I love ritual celebrations. I love small town parades. Once, back in his misspent youth, Mr. Friday and his chums had a martini stand at the annual Memorial Day Parade. And back in those days, when one could drink with impunity before noon, we sat in lawn chairs with martinis in hand, and cheered as the Scouts, the school marching bands, the firefighters, some vintage cars, town officials and proud veterans paraded past us. And then we went to a Memorial Day cookout in a park, under the trees, on the river. It was a warm and sunny day, as most happy hazy memories tend to be.

There are many ways to have a Memorial Day cookout. You can go fancy, or you can take an effortless route. Guess which I suggest? There is no need to get elaborate, even with freshly ironed linen. Here are some favorite: traditional and manageable cobbler https://www.bonappetit.com/story/cherry-biscuit-cobbler?, hot dogs or sausages and hamburgers are swell American foods and are great for any Memorial Day picnic. I usually whip up a batch of potato salad, but a bag of Utz sour cream and onion potato chips is never out of place! Is it too hot to bake a cobbler? Just bring out some Bergers. You will be a hero. Or slice open a frosty cold watermelon. Put beers and glass bottles of Coke in a bucket of ice, and don’t forget the cheap white wine.

For picnics and cookouts we like made-ahead and cool foods. If you are hosting a gathering, or are asked to bring something to a holiday event, made a nice, simple salad: corn, fruit, potato, Caprese, pesto, green salads are easily prepared ahead of time, and can be a side dish or a main dish if you have pesky pescatarians lurking:

The Kitchn’s Corn Salad – no cooking required!
https://www.thekitchn.com/corn-salad-268340

Bon Appétit’s fruit salad: http://www.bonappetit.com/recipe/fruit-salad-fennel-watercress-smoked-salt

My Popular Potato Salad
This is a recipe that people actually ask for – and not just because they are my in-laws and trying hard to be polite! It that constantly evolves and adapts, and each summer brings a new twist. I don’t always have green onions – Vidalias work just fine. No red potatoes? Go for Russets. A little fresh thyme? Why not? It is dependable, tasty and can be adapted and stretched to feed the masses. Just add more potatoes and more mayonnaise. Particularly fine for large picnic gatherings. It tastes best if it has a little time to sit and mellow, so if you can make it in the morning, it is just right by suppertime.

Many, many servings…

2 pounds little new, red potatoes
1 cup Hellmann’s mayonnaise thinned with milk
1 bunch green onions, chopped
Sea salt and pepper to taste

Boil the potatoes until tender.
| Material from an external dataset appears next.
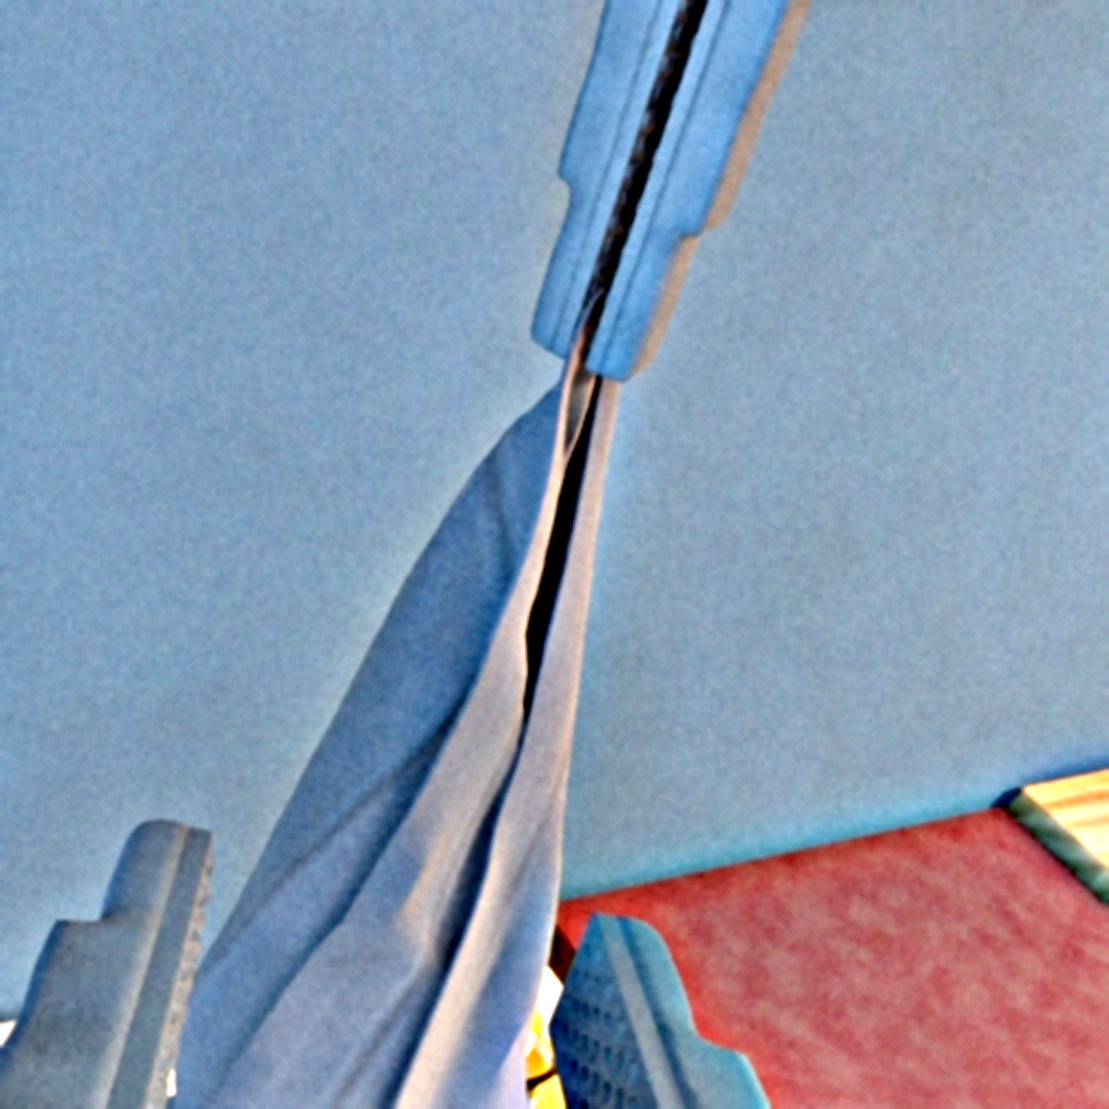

While warm (but not still steaming hot) slice potatoes and begin to layer them in a large bowl – 1 layer potatoes, then a handful of green onions and salt and pepper. Pour on some of the mayonnaise mixture. Repeat. Gently stir until all the potatoes are coated. You may need to add more mayonnaise mixture when you are ready to serve, as the potatoes absorb the mayo. Put on the table and stand back – the stampede might knock you down!
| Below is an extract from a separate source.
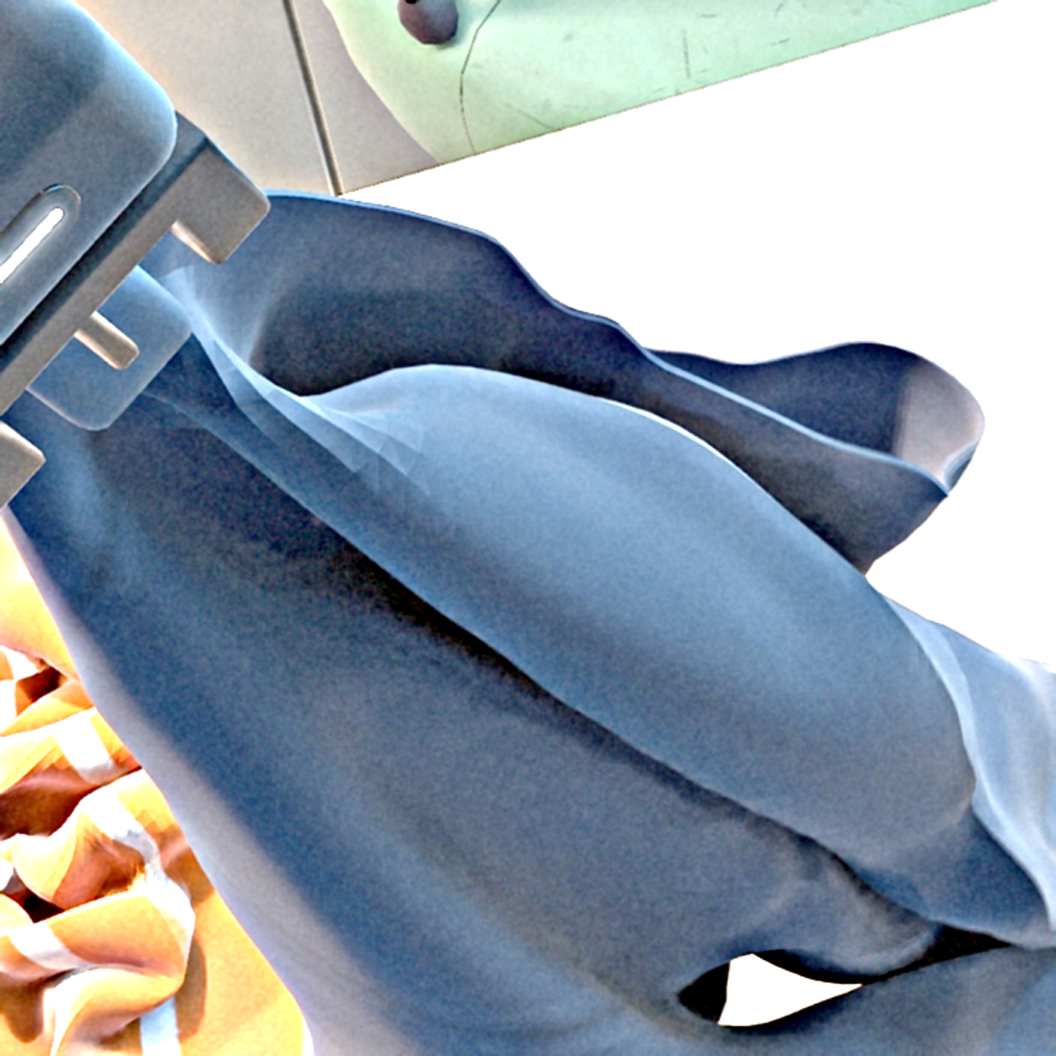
We are always big fans of Caprese salad – it is so delicious and such an easy supper to whip up when it has been a frantic day in The Spy test kitchens. We tend to have a line up of tomatoes on the kitchen window sill all summer long and with the basil growing like kudzu on the back porch, there is no excuse not to invest in tomato futures. I plan to indulge in a fresh ball of mozzarella every couple of days to help keep our basil plant well-trimmed and feeling useful.

Caprese Salad
(For which you don’t really need precise measurements.)
Eyeball what you have in the fridge.
1 cup grape tomatoes
1/2 cup small mozzarella balls
3 to 4 fresh basil leaves, roughly chopped
1/4 cup olive oil
1 teaspoon freshly cracked black pepper
1 generous pinch Maldon salt

Arrange the basil, tomatoes, and mozzarella on a plate or in a Tupperware container and drizzle the olive oil dressing over the top. Add salt and pepper as desired. Apply sunscreen and adjust your hat. Instagram. Ah, Tuscany.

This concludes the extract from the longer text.